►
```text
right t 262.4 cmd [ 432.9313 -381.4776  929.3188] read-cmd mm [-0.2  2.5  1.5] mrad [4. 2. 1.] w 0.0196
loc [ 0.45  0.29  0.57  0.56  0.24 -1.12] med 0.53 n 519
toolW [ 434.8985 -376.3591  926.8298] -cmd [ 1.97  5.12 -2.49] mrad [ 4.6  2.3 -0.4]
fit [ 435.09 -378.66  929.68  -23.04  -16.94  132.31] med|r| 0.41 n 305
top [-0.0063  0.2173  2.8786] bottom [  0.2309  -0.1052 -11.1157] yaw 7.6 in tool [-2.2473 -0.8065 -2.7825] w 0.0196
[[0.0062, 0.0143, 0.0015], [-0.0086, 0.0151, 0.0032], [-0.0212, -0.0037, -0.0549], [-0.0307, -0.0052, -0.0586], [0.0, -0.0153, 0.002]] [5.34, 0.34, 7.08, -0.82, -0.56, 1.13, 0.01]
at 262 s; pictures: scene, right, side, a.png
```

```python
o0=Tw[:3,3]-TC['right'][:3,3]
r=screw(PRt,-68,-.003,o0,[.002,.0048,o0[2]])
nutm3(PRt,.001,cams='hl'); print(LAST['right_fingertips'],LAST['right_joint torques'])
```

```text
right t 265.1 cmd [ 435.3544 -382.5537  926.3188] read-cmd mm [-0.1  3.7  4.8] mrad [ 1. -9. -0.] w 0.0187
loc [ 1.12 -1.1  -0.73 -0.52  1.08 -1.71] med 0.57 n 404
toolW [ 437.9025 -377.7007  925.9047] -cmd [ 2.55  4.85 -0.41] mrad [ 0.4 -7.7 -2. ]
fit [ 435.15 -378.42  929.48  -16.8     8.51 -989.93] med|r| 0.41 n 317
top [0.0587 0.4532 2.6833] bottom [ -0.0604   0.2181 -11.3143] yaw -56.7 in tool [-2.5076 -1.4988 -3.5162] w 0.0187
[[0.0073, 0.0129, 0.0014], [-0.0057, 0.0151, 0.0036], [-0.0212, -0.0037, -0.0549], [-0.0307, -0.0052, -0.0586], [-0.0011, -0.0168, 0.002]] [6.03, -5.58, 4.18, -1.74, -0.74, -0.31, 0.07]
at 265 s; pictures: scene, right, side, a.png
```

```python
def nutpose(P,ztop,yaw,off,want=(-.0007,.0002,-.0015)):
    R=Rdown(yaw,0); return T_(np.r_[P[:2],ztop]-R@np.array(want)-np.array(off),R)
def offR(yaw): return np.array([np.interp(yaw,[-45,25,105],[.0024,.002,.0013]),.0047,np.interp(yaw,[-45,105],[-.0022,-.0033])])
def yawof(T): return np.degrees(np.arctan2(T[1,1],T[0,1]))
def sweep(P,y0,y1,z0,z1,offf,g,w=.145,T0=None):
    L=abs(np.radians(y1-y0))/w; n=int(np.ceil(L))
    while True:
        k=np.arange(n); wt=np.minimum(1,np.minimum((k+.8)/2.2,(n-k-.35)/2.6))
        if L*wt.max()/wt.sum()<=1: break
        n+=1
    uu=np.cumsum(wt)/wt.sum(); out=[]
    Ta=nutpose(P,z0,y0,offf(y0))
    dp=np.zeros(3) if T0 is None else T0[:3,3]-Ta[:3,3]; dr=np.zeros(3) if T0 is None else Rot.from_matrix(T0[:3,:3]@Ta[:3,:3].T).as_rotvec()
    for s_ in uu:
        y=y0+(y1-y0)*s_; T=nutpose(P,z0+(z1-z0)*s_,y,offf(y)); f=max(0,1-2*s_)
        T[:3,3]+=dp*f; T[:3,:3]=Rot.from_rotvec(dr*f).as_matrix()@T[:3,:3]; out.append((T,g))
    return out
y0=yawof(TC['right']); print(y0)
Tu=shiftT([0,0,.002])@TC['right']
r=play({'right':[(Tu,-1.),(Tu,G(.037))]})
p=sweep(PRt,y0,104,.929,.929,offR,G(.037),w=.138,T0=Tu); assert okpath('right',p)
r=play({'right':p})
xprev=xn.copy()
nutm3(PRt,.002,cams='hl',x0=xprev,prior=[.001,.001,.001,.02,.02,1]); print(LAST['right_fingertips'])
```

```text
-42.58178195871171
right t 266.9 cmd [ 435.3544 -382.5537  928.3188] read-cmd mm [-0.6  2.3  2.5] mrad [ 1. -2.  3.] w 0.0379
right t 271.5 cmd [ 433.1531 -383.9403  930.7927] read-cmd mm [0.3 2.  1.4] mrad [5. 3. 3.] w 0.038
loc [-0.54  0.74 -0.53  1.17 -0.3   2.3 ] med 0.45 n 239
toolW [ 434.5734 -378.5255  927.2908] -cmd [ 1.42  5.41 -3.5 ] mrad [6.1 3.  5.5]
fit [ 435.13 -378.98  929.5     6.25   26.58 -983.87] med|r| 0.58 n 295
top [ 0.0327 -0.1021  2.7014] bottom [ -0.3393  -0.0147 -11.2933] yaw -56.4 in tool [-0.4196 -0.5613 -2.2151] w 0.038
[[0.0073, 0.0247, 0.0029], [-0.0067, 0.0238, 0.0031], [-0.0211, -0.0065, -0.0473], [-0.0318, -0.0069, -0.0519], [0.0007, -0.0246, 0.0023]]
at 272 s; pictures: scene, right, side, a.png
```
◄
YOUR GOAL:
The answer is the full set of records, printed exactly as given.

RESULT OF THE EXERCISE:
```text
right t 262.4 cmd [ 432.9313 -381.4776  929.3188] read-cmd mm [-0.2  2.5  1.5] mrad [4. 2. 1.] w 0.0196
loc [ 0.45  0.29  0.57  0.56  0.24 -1.12] med 0.53 n 519
toolW [ 434.8985 -376.3591  926.8298] -cmd [ 1.97  5.12 -2.49] mrad [ 4.6  2.3 -0.4]
fit [ 435.09 -378.66  929.68  -23.04  -16.94  132.31] med|r| 0.41 n 305
top [-0.0063  0.2173  2.8786] bottom [  0.2309  -0.1052 -11.1157] yaw 7.6 in tool [-2.2473 -0.8065 -2.7825] w 0.0196
[[0.0062, 0.0143, 0.0015], [-0.0086, 0.0151, 0.0032], [-0.0212, -0.0037, -0.0549], [-0.0307, -0.0052, -0.0586], [0.0, -0.0153, 0.002]] [5.34, 0.34, 7.08, -0.82, -0.56, 1.13, 0.01]
at 262 s; pictures: scene, right, side, a.png
```

```python
o0=Tw[:3,3]-TC['right'][:3,3]
r=screw(PRt,-68,-.003,o0,[.002,.0048,o0[2]])
nutm3(PRt,.001,cams='hl'); print(LAST['right_fingertips'],LAST['right_joint torques'])
```

```text
right t 265.1 cmd [ 435.3544 -382.5537  926.3188] read-cmd mm [-0.1  3.7  4.8] mrad [ 1. -9. -0.] w 0.0187
loc [ 1.12 -1.1  -0.73 -0.52  1.08 -1.71] med 0.57 n 404
toolW [ 437.9025 -377.7007  925.9047] -cmd [ 2.55  4.85 -0.41] mrad [ 0.4 -7.7 -2. ]
fit [ 435.15 -378.42  929.48  -16.8     8.51 -989.93] med|r| 0.41 n 317
top [0.0587 0.4532 2.6833] bottom [ -0.0604   0.2181 -11.3143] yaw -56.7 in tool [-2.5076 -1.4988 -3.5162] w 0.0187
[[0.0073, 0.0129, 0.0014], [-0.0057, 0.0151, 0.0036], [-0.0212, -0.0037, -0.0549], [-0.0307, -0.0052, -0.0586], [-0.0011, -0.0168, 0.002]] [6.03, -5.58, 4.18, -1.74, -0.74, -0.31, 0.07]
at 265 s; pictures: scene, right, side, a.png
```

```python
def nutpose(P,ztop,yaw,off,want=(-.0007,.0002,-.0015)):
    R=Rdown(yaw,0); return T_(np.r_[P[:2],ztop]-R@np.array(want)-np.array(off),R)
def offR(yaw): return np.array([np.interp(yaw,[-45,25,105],[.0024,.002,.0013]),.0047,np.interp(yaw,[-45,105],[-.0022,-.0033])])
def yawof(T): return np.degrees(np.arctan2(T[1,1],T[0,1]))
def sweep(P,y0,y1,z0,z1,offf,g,w=.145,T0=None):
    L=abs(np.radians(y1-y0))/w; n=int(np.ceil(L))
    while True:
        k=np.arange(n); wt=np.minimum(1,np.minimum((k+.8)/2.2,(n-k-.35)/2.6))
        if L*wt.max()/wt.sum()<=1: break
        n+=1
    uu=np.cumsum(wt)/wt.sum(); out=[]
    Ta=nutpose(P,z0,y0,offf(y0))
    dp=np.zeros(3) if T0 is None else T0[:3,3]-Ta[:3,3]; dr=np.zeros(3) if T0 is None else Rot.from_matrix(T0[:3,:3]@Ta[:3,:3].T).as_rotvec()
    for s_ in uu:
        y=y0+(y1-y0)*s_; T=nutpose(P,z0+(z1-z0)*s_,y,offf(y)); f=max(0,1-2*s_)
        T[:3,3]+=dp*f; T[:3,:3]=Rot.from_rotvec(dr*f).as_matrix()@T[:3,:3]; out.append((T,g))
    return out
y0=yawof(TC['right']); print(y0)
Tu=shiftT([0,0,.002])@TC['right']
r=play({'right':[(Tu,-1.),(Tu,G(.037))]})
p=sweep(PRt,y0,104,.929,.929,offR,G(.037),w=.138,T0=Tu); assert okpath('right',p)
r=play({'right':p})
xprev=xn.copy()
nutm3(PRt,.002,cams='hl',x0=xprev,prior=[.001,.001,.001,.02,.02,1]); print(LAST['right_fingertips'])
```

```text
-42.58178195871171
right t 266.9 cmd [ 435.3544 -382.5537  928.3188] read-cmd mm [-0.6  2.3  2.5] mrad [ 1. -2.  3.] w 0.0379
right t 271.5 cmd [ 433.1531 -383.9403  930.7927] read-cmd mm [0.3 2.  1.4] mrad [5. 3. 3.] w 0.038
loc [-0.54  0.74 -0.53  1.17 -0.3   2.3 ] med 0.45 n 239
toolW [ 434.5734 -378.5255  927.2908] -cmd [ 1.42  5.41 -3.5 ] mrad [6.1 3.  5.5]
fit [ 435.13 -378.98  929.5     6.25   26.58 -983.87] med|r| 0.58 n 295
top [ 0.0327 -0.1021  2.7014] bottom [ -0.3393  -0.0147 -11.2933] yaw -56.4 in tool [-0.4196 -0.5613 -2.2151] w 0.038
[[0.0073, 0.0247, 0.0029], [-0.0067, 0.0238, 0.0031], [-0.0211, -0.0065, -0.0473], [-0.0318, -0.0069, -0.0519], [0.0007, -0.0246, 0.0023]]
at 272 s; pictures: scene, right, side, a.png
```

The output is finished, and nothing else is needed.